Di samping itu, hubungan diplomatik dengan berbagai kekuatan global, seperti Amerika Serikat, Cina, dan negara-negara tetangga juga perlu terus dibina dengan bijak, tanpa harus condong ke salah satu blok.
Pengalaman kebijakan luar negeri Indonesia selama ini sangat ditentukan oleh pertimbangan pertahanan, keamanan, dan geopolitik. Kedekatan pemerintahan Sukarno kepada Uni Soviet (Rusia) dan China berkebalikan dengan orientasi pemerintahan Suharto terhadap AS.
Kemampuan Indonesia bersikap netral dan menjaga hubungan baik dengan semua pihak menjadi kunci Indonesia untuk memastikan dukungan politik dan militer manakala diperlukan. Netralitas kebijakan luar negeri Indonesia dapat dilihat pada pemerintahan paska-reformasi 1998, walau masih condong ke AS.
Pada pemerintahan Susilo Bambang Yudhoyono (SBY) Â dan Joko "Jokowi" Widodo, pola kedekatan ke AS semakin berkurang dengan munculnya China melalui kebijakan Belt and Road Initiative (BRI).

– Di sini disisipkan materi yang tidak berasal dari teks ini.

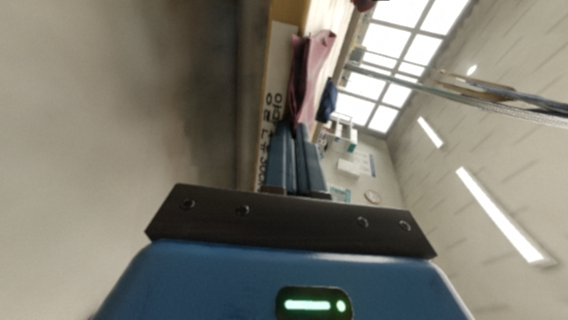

Walaupun sering menjadi perdebatan, namun Indonesia tampaknya masih mendekat ke AS dalam kebijakan pertahanan-keamanan dan geopolitik. Sebaliknya, kedekatan Indonesia ke China lebih pada pertimbangan ekonomi atau geoekonomi.
Tantangan
Dengan menghitung kedua hal di atas, ada beberapa tantangan besar yang mungkin dihadapi calon presiden terpilih dalam 5 tahun mendatang. Tantangan eksternal, seperti perang dagang dan resesi ekonomi global yang berimbas ke berbagai sektor, termasuk industri pertahanan dalam negeri.

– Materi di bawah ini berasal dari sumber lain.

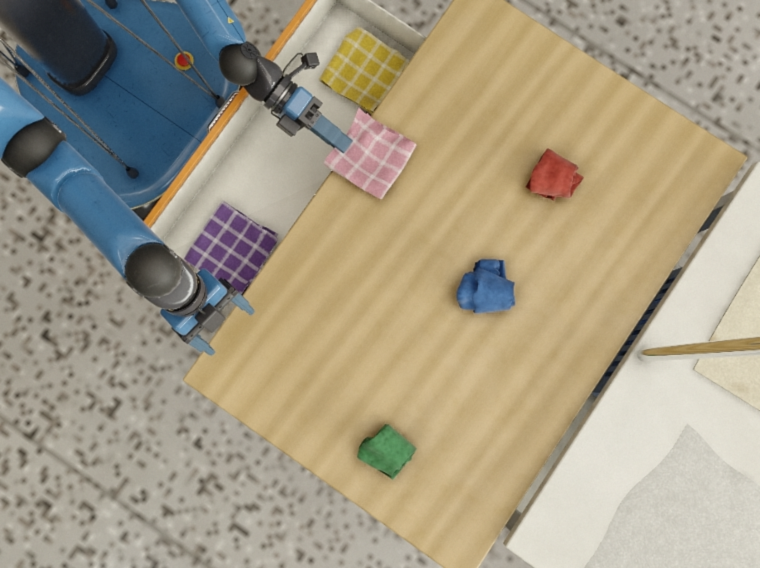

Krisis Taiwan dan semakin meningkatnya asertivitas Cina yang berpotensi memanas-manasi konflik di Laut Cina Utara dan Selatan. Kedua tantangan itu menjadi tantangan serius bagi ketiga capres.
Termasuk di dalamnya adalah pengaruh perang Rusia-Ukraina, berbagai krisis itu menghadirkan dilema bagi politik luar negeri Indonesia dalam tarikan persaingan kepentingan AS dan China atau Rusia di Indo-Pasifik, khususnya Asia Tenggara.
Isu-isu kemanusiaan juga meminta perhatian ketiga capres. Diplomasi kuasa lunak (soft power diplomacy) juga perlu mendapat perhatian dari ketiga capres 2024. Krisis kesehatan global, pangan, energi, bencana alam akibat perubahan iklim dan isu lainnya  menuntut kerjasama internasional.
Dengan beragam dinamika tersebut, figur presiden yang tegas, memiliki visi jauh ke depan, dan kemampuan diplomatik tinggi sangat dibutuhkan untuk memandu Indonesia melewati badai geopolitik dan geoekonomi di kawasan.